The Edo State Governor, Mr. Godwin Obaseki, has made a strong case to the European Parliament for improved and sustained support that will strengthen the state government’s efforts to curb human trafficking and illegal migration.

Edo State Governor, Mr. Godwin Obaseki (3rd right); European Parliament, Santiago Fisas; Chairperson, Edo State Taskforce Against Human Trafficking, Prof. Yinka Omorogbe (third left), at the European Parliament, in Brussels, Belgium.

Governor Obaseki, who said this during a session with the European Union Parliament Sub-Committee on Human Rights (DROI), in Brussels, Belgium, noted that the state government has created structures and set up institutions such as the Edo State Taskforce Against Human Trafficking, to ensure reintegration of victims of human trafficking and illegal migration.

Part of the state government’s delegation is the Chairperson of the Edo State Taskforce Against Human Trafficking and the state’s Commissioner for Justice/ Attorney General, Prof. Yinka Omorogbe.

The governor said that much as the institutional framework has been firmed up, the state also needs improved support for sustainable implementation of its programmes to curb human trafficking, which will serve to reintegrate returnees and provide teeming youths with on-demand skills to become employable and self-sufficient in the long run.

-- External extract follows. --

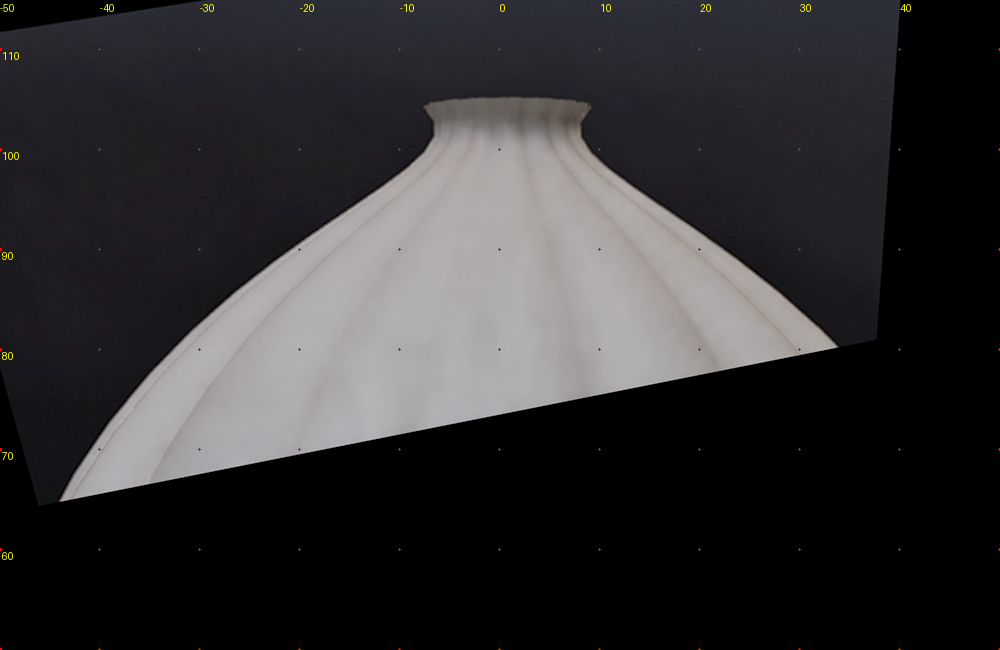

According to him, “We have a wholistic programme to curb human trafficking and illegal migration. Already, the campaign has gotten the backing of the Oba of Benin, whose support has proved instrumental to curbing the trend.

“Our programmes do not only stop at receiving and reintegrating returnees into society, but also include well laid out plans to rebuild institutions for capacity building and vocational training such that our youths would acquire globally-competitive skills to enable them lead better, fulfilling lives.”

Governor Obaseki earlier met with a member of the European Parliament Sub-Committee on Human Rights, Mr. Josef Weidenholzer, to firm up modalities for the European Union’s engagement with the state government on strategies for enduring solutions to human trafficking.

Governor Godwin Obaseki has led an all-out-war against human trafficking and illegal migration.

Edo state accounts for a considerable share of illegal migrants out of Nigeria to Europe, a good number of who die in the Mediterranean while attempting to cross to Europe. But the Governor Obaseki administration has sustained a campaign against the trend, with the signing of the law against human trafficking last June which has been hailed by experts and analysts as a major milestone in institutionalising the campaign.

The state government’s law prohibiting trafficking in persons signed into law provides an “effective and comprehensive legal and institutional framework for the prohibition, prevention, detection, prosecution and punishment of human trafficking and related offences in Edo State.”

The European Parliament’s Subcommittee on Human Rights is responsible for “evaluating the implementation of EU instruments in the field of human rights and democracy, the right to hold the Commission and the Council accountable for their activities in this area and ensuring the continuous dialogue with international agencies working in the field of human rights in order to guarantee consistency between EU and international instruments in this field.

“The committee is also responsible for providing a platform for the analysis of human rights claims related to specific topics and/or regions and using this platform for input on human rights and democracy in reports to the Parliamentary Committee for Foreign Affairs, agreements with third countries included.”